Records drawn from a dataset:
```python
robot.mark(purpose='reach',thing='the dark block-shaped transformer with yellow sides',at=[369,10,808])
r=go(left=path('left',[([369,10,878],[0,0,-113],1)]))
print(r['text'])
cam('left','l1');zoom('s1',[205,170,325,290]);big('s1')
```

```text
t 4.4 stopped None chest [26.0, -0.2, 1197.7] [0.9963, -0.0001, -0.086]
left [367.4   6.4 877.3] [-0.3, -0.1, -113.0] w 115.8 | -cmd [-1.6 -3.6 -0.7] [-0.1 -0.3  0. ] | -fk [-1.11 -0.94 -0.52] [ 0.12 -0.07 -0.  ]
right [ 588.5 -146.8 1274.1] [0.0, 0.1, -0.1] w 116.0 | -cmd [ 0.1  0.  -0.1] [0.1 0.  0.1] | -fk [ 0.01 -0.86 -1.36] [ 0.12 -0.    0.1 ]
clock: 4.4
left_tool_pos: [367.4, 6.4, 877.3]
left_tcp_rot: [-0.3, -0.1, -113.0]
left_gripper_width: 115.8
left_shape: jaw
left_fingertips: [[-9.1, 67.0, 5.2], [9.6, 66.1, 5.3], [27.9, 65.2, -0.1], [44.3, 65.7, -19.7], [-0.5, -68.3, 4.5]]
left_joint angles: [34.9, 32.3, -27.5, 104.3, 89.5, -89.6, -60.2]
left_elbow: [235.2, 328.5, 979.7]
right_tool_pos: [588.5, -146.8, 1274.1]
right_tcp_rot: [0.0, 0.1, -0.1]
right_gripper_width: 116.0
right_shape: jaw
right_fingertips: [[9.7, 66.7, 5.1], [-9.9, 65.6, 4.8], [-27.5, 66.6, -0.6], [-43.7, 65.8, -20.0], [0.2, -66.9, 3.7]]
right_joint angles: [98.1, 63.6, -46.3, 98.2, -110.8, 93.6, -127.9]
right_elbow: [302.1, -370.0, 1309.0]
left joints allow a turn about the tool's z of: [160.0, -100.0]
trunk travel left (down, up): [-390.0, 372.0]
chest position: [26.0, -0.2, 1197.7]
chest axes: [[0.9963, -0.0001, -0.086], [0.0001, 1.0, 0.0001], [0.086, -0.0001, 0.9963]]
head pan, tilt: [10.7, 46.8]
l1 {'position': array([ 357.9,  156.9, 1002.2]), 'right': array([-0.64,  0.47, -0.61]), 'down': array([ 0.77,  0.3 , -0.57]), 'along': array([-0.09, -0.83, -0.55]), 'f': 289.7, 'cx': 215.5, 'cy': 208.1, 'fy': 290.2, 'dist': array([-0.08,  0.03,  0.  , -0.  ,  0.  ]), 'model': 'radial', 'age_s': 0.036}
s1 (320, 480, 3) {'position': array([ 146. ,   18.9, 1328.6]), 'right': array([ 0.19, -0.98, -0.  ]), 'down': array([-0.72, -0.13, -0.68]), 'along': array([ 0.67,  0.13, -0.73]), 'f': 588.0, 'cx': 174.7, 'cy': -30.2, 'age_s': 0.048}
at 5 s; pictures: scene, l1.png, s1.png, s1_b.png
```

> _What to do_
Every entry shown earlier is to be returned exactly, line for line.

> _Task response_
```python
robot.mark(purpose='reach',thing='the dark block-shaped transformer with yellow sides',at=[369,10,808])
r=go(left=path('left',[([369,10,878],[0,0,-113],1)]))
print(r['text'])
cam('left','l1');zoom('s1',[205,170,325,290]);big('s1')
```

```text
t 4.4 stopped None chest [26.0, -0.2, 1197.7] [0.9963, -0.0001, -0.086]
left [367.4   6.4 877.3] [-0.3, -0.1, -113.0] w 115.8 | -cmd [-1.6 -3.6 -0.7] [-0.1 -0.3  0. ] | -fk [-1.11 -0.94 -0.52] [ 0.12 -0.07 -0.  ]
right [ 588.5 -146.8 1274.1] [0.0, 0.1, -0.1] w 116.0 | -cmd [ 0.1  0.  -0.1] [0.1 0.  0.1] | -fk [ 0.01 -0.86 -1.36] [ 0.12 -0.    0.1 ]
clock: 4.4
left_tool_pos: [367.4, 6.4, 877.3]
left_tcp_rot: [-0.3, -0.1, -113.0]
left_gripper_width: 115.8
left_shape: jaw
left_fingertips: [[-9.1, 67.0, 5.2], [9.6, 66.1, 5.3], [27.9, 65.2, -0.1], [44.3, 65.7, -19.7], [-0.5, -68.3, 4.5]]
left_joint angles: [34.9, 32.3, -27.5, 104.3, 89.5, -89.6, -60.2]
left_elbow: [235.2, 328.5, 979.7]
right_tool_pos: [588.5, -146.8, 1274.1]
right_tcp_rot: [0.0, 0.1, -0.1]
right_gripper_width: 116.0
right_shape: jaw
right_fingertips: [[9.7, 66.7, 5.1], [-9.9, 65.6, 4.8], [-27.5, 66.6, -0.6], [-43.7, 65.8, -20.0], [0.2, -66.9, 3.7]]
right_joint angles: [98.1, 63.6, -46.3, 98.2, -110.8, 93.6, -127.9]
right_elbow: [302.1, -370.0, 1309.0]
left joints allow a turn about the tool's z of: [160.0, -100.0]
trunk travel left (down, up): [-390.0, 372.0]
chest position: [26.0, -0.2, 1197.7]
chest axes: [[0.9963, -0.0001, -0.086], [0.0001, 1.0, 0.0001], [0.086, -0.0001, 0.9963]]
head pan, tilt: [10.7, 46.8]
l1 {'position': array([ 357.9,  156.9, 1002.2]), 'right': array([-0.64,  0.47, -0.61]), 'down': array([ 0.77,  0.3 , -0.57]), 'along': array([-0.09, -0.83, -0.55]), 'f': 289.7, 'cx': 215.5, 'cy': 208.1, 'fy': 290.2, 'dist': array([-0.08,  0.03,  0.  , -0.  ,  0.  ]), 'model': 'radial', 'age_s': 0.036}
s1 (320, 480, 3) {'position': array([ 146. ,   18.9, 1328.6]), 'right': array([ 0.19, -0.98, -0.  ]), 'down': array([-0.72, -0.13, -0.68]), 'along': array([ 0.67,  0.13, -0.73]), 'f': 588.0, 'cx': 174.7, 'cy': -30.2, 'age_s': 0.048}
at 5 s; pictures: scene, l1.png, s1.png, s1_b.png
```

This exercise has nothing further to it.